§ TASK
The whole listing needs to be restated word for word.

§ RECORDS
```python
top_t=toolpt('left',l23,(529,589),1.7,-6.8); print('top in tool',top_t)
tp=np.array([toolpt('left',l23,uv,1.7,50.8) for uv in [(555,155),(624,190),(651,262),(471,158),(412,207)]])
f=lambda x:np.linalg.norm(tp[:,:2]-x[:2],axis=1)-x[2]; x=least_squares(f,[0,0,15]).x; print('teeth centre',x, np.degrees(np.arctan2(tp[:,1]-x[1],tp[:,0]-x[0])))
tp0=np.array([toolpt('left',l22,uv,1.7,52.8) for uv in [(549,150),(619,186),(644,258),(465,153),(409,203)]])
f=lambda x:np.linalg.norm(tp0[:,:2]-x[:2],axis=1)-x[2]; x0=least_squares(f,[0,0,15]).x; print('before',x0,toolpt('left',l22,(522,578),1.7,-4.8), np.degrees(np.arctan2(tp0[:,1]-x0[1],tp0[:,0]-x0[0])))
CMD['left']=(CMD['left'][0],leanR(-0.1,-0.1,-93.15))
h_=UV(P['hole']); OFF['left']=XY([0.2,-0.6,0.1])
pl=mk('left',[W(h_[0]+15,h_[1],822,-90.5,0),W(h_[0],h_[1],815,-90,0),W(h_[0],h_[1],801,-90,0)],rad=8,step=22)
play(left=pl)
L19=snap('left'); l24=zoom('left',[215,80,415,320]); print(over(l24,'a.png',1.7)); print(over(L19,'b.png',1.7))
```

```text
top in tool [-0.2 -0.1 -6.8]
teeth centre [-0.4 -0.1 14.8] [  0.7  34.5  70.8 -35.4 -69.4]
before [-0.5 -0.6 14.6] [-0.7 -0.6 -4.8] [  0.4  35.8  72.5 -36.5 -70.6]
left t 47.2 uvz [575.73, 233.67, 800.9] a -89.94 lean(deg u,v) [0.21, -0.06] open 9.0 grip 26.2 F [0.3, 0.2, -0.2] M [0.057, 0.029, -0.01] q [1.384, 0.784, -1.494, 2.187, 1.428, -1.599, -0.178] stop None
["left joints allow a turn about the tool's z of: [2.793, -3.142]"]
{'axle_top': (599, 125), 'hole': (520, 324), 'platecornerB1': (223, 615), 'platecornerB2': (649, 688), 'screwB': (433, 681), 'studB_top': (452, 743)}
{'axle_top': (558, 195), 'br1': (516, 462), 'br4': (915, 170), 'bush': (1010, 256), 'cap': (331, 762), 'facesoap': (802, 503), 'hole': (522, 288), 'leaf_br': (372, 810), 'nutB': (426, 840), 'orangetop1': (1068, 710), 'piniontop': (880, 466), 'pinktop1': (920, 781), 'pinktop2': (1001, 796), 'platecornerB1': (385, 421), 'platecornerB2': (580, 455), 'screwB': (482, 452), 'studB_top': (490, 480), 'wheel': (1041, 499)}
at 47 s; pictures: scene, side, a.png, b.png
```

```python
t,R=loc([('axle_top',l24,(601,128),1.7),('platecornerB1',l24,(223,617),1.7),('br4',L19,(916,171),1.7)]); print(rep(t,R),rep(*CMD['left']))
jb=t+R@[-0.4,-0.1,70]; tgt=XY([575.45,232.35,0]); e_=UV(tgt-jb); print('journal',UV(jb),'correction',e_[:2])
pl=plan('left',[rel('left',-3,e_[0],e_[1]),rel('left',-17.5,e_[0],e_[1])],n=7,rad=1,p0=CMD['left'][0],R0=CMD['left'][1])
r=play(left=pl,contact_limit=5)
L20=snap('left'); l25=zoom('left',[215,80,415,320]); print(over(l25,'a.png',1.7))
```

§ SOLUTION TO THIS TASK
```python
top_t=toolpt('left',l23,(529,589),1.7,-6.8); print('top in tool',top_t)
tp=np.array([toolpt('left',l23,uv,1.7,50.8) for uv in [(555,155),(624,190),(651,262),(471,158),(412,207)]])
f=lambda x:np.linalg.norm(tp[:,:2]-x[:2],axis=1)-x[2]; x=least_squares(f,[0,0,15]).x; print('teeth centre',x, np.degrees(np.arctan2(tp[:,1]-x[1],tp[:,0]-x[0])))
tp0=np.array([toolpt('left',l22,uv,1.7,52.8) for uv in [(549,150),(619,186),(644,258),(465,153),(409,203)]])
f=lambda x:np.linalg.norm(tp0[:,:2]-x[:2],axis=1)-x[2]; x0=least_squares(f,[0,0,15]).x; print('before',x0,toolpt('left',l22,(522,578),1.7,-4.8), np.degrees(np.arctan2(tp0[:,1]-x0[1],tp0[:,0]-x0[0])))
CMD['left']=(CMD['left'][0],leanR(-0.1,-0.1,-93.15))
h_=UV(P['hole']); OFF['left']=XY([0.2,-0.6,0.1])
pl=mk('left',[W(h_[0]+15,h_[1],822,-90.5,0),W(h_[0],h_[1],815,-90,0),W(h_[0],h_[1],801,-90,0)],rad=8,step=22)
play(left=pl)
L19=snap('left'); l24=zoom('left',[215,80,415,320]); print(over(l24,'a.png',1.7)); print(over(L19,'b.png',1.7))
```

```text
top in tool [-0.2 -0.1 -6.8]
teeth centre [-0.4 -0.1 14.8] [  0.7  34.5  70.8 -35.4 -69.4]
before [-0.5 -0.6 14.6] [-0.7 -0.6 -4.8] [  0.4  35.8  72.5 -36.5 -70.6]
left t 47.2 uvz [575.73, 233.67, 800.9] a -89.94 lean(deg u,v) [0.21, -0.06] open 9.0 grip 26.2 F [0.3, 0.2, -0.2] M [0.057, 0.029, -0.01] q [1.384, 0.784, -1.494, 2.187, 1.428, -1.599, -0.178] stop None
["left joints allow a turn about the tool's z of: [2.793, -3.142]"]
{'axle_top': (599, 125), 'hole': (520, 324), 'platecornerB1': (223, 615), 'platecornerB2': (649, 688), 'screwB': (433, 681), 'studB_top': (452, 743)}
{'axle_top': (558, 195), 'br1': (516, 462), 'br4': (915, 170), 'bush': (1010, 256), 'cap': (331, 762), 'facesoap': (802, 503), 'hole': (522, 288), 'leaf_br': (372, 810), 'nutB': (426, 840), 'orangetop1': (1068, 710), 'piniontop': (880, 466), 'pinktop1': (920, 781), 'pinktop2': (1001, 796), 'platecornerB1': (385, 421), 'platecornerB2': (580, 455), 'screwB': (482, 452), 'studB_top': (490, 480), 'wheel': (1041, 499)}
at 47 s; pictures: scene, side, a.png, b.png
```

```python
t,R=loc([('axle_top',l24,(601,128),1.7),('platecornerB1',l24,(223,617),1.7),('br4',L19,(916,171),1.7)]); print(rep(t,R),rep(*CMD['left']))
jb=t+R@[-0.4,-0.1,70]; tgt=XY([575.45,232.35,0]); e_=UV(tgt-jb); print('journal',UV(jb),'correction',e_[:2])
pl=plan('left',[rel('left',-3,e_[0],e_[1]),rel('left',-17.5,e_[0],e_[1])],n=7,rad=1,p0=CMD['left'][0],R0=CMD['left'][1])
r=play(left=pl,contact_limit=5)
L20=snap('left'); l25=zoom('left',[215,80,415,320]); print(over(l25,'a.png',1.7))
```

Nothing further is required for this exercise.